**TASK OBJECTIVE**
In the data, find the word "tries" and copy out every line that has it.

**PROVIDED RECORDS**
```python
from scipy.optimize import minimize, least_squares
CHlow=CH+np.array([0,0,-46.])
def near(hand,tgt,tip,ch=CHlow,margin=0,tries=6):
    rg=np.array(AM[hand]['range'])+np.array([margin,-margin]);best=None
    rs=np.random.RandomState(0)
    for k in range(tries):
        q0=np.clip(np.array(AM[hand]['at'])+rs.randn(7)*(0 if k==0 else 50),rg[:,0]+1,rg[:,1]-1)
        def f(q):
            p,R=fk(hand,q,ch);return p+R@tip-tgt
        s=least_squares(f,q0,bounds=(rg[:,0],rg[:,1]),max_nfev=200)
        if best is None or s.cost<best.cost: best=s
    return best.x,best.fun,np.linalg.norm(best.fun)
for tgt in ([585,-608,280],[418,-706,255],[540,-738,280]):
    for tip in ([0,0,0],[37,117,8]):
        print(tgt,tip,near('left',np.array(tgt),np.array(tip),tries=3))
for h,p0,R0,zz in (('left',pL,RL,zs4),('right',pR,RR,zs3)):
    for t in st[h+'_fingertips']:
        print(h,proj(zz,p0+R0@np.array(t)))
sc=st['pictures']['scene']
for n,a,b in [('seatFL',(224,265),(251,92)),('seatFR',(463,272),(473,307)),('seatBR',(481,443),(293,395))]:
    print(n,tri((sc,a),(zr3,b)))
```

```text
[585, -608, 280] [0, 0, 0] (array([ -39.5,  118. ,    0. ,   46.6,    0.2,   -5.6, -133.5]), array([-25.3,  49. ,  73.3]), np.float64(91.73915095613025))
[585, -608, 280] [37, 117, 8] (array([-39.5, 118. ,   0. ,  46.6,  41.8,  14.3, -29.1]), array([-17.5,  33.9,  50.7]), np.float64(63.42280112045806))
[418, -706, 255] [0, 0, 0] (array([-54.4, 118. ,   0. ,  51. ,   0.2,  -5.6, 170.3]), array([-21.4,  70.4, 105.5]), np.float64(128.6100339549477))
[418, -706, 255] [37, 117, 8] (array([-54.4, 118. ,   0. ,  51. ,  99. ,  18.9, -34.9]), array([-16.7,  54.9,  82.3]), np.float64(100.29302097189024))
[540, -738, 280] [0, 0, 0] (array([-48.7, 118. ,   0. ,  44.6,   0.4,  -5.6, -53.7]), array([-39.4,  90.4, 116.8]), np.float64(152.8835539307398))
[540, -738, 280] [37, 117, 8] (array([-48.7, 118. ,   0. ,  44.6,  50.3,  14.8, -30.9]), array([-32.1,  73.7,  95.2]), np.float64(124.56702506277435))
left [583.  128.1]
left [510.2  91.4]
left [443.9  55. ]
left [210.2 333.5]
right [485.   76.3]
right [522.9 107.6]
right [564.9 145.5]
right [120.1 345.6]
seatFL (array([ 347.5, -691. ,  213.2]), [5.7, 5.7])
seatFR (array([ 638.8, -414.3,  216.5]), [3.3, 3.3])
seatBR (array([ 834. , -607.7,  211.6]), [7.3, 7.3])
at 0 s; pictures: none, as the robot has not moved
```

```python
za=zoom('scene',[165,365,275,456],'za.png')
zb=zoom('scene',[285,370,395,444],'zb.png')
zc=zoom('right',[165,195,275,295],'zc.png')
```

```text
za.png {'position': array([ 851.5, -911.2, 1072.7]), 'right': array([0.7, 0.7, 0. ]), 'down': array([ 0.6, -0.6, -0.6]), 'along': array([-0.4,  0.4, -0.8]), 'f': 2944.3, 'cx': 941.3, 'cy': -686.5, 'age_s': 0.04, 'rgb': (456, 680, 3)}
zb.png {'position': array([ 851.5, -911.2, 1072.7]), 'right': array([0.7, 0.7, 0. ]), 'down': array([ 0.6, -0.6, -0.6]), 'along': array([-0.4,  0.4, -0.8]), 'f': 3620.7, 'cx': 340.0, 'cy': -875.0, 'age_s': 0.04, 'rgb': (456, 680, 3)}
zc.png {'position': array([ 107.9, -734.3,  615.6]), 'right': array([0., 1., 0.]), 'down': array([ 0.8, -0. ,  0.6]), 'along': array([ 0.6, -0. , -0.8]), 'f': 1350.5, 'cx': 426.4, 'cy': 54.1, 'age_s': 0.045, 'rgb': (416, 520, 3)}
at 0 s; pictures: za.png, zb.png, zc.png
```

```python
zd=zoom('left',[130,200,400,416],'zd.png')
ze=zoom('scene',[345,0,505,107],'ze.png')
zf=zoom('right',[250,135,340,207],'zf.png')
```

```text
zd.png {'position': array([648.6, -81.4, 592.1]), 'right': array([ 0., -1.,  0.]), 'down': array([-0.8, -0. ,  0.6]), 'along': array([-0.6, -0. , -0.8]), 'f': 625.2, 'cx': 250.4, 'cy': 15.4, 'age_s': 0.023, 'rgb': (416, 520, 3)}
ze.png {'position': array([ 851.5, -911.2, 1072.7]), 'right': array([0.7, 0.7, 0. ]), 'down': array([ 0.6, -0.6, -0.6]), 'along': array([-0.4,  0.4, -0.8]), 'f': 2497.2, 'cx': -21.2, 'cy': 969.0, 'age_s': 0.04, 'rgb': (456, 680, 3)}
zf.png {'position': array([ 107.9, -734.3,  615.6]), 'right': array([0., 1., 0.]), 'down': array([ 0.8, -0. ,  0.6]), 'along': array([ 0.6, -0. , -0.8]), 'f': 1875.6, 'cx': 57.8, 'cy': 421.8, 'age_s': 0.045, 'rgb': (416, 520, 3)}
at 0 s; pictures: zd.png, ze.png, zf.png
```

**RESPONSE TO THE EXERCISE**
def near(hand,tgt,tip,ch=CHlow,margin=0,tries=6):
    for k in range(tries):
        print(tgt,tip,near('left',np.array(tgt),np.array(tip),tries=3))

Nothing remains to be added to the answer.